Growing of rice at Wales Estate

An indispensable facet of good governance is the considerate presentation of important decisions and ensuring that there is transparency coupled with the willingness to provide explanations if challenged. Governments must make certain that the people most affected by these decisions are kept involved and attuned to the outcomes. It is one of a number of areas where the APNU+AFC government and its designates in various agencies have been found severely lacking. It is a failure that festers and builds deep-seated resentment.

A prime example of this is the government’s handling -along with its hand-picked GuySuCo management and board – of the sugar industry. Relations between the government and the workers were already frayed because of the reality that the sugar industry is solidly the constituency of the former PPP/C government and that in recent years it had to be bailed out with billions of taxpayers’ money and with billions more to come. The thousands of sugar workers were left on tenterhooks last year after the government set up a Commission of Inquiry (CoI)  into the sugar industry amid anxieties that some estates would be closed and privatisation pursued.

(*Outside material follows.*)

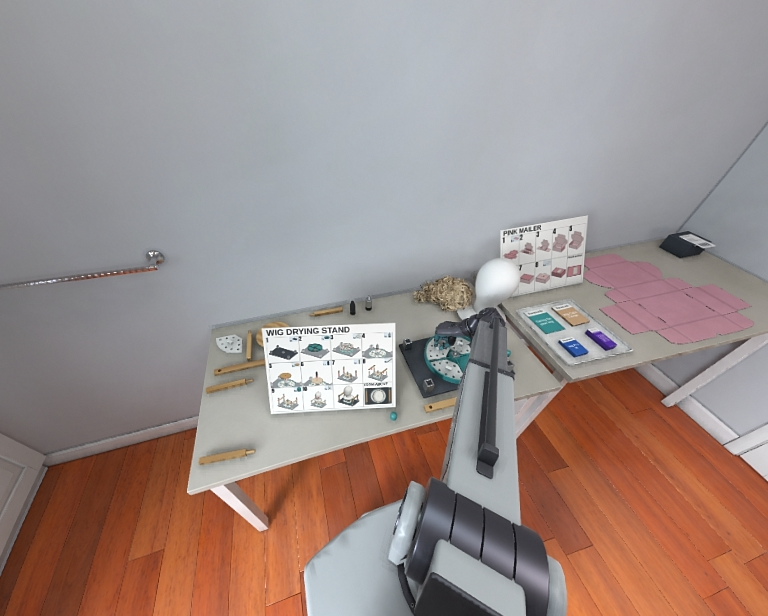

There were months of conflicting signals and silence from the CoI and government until the hammer blow fell in January this year, to wit that cane would cease to be planted at the Wales Estate at the end of this year. That decision went against the grain of the recommendations in the CoI and was not properly communicated to workers and the community of Wales. Understandably, there was much dismay and despondency among Wales workers that their decades-old livelihood was coming to a bleak end and that they faced a very uncertain future. Some settled for severance – payment of which has now been ensnared by a court case – while hundreds of others await their fate. In the intervening months, neither the government/Ministry of Agriculture nor GuySuCo was able to alleviate the mental burden on workers or to keep their unions properly advised. There was some talk about feasibility studies – aquaculture was mentioned – which would inform decisions on the way forward but nothing tangible and neither GuySuCo nor the Ministry of Agriculture has taken the public into their confidence in relation to these studies.

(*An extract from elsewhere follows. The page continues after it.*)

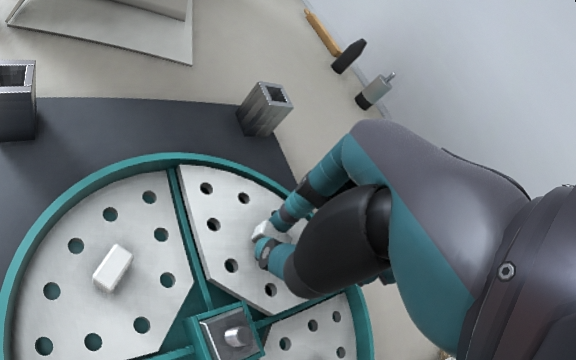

It therefore came as a monumental surprise that the public would learn of the next significant development by way of an advertisement on Thursday by GuySuCo in the state-owned Guyana Chronicle inviting bids for the clearing of 485 acres of Wales estate for the cultivation of rice. This was a most disrespectful and outrageous display by GuySuCo and the government. Why wasn’t there some engagement with the workers and other stakeholders on the prospect of rice becoming one of the diversification trajectories for Wales?

Is it the intention of the powers that be that the workers who along with their families have served the sugar industry faithfully for decades will simply be instructed on the way forward without even the prospect of the most glancing of consultations? Is it the case that GuySuCo and the government expect that the workers could be miraculously transformed from cane planters and tenderers to rice growers and harvesters? Is it the case that GuySuCo has done rigorous due diligence on the Wales soils to assure it that cultivation of rice is feasible and that the drainage and irrigation infrastructure is suitable? Is it the case that rice is the only feasible diversification option and if not is it wise to commit any part of Wales to rice if other viable options exist? Is it the case that a full market feasibility study has been done for the rice that is going to be grown at Wales?

Whatever the answers, the springing of this project on the sugar workers and general public by way of an advertisement in the state-owned newspaper is to be rejected in the strongest terms.  GuySuCo is behaving like an overseer rather than a corporation that should be acutely aware of its corporate social responsibility. Considering that no senior government official had the good sense to visit Wales in January to explain the closure of sugar cultivation to workers and the community,  both the administration and the sugar corporation must now do the honourable thing and lay out in detail why rice cultivation is feasible, how it will be done and how the present workers of the estate and residents of Wales will be involved. Workers should also be fully apprised of other diversification ventures that may be in the pipeline.

The callous treatment of the sugar workers by the APNU+AFC government has not been singular. Traits of this high-handed behaviour has been seen in the APNU+AFC controlled City Hall particularly in relation to the vendors. It has also been seen in the manner in which army personnel descended on the Walter Roth museum and suggested that this repository of collections thousands of years old would simply have to move out. It is evident in the dismissive response to established collective bargaining principles as it relates to pay for public servants. It is redolent of an authoritarian culture and disdaining of the need to consult and show full respect to all stakeholders. It must not continue.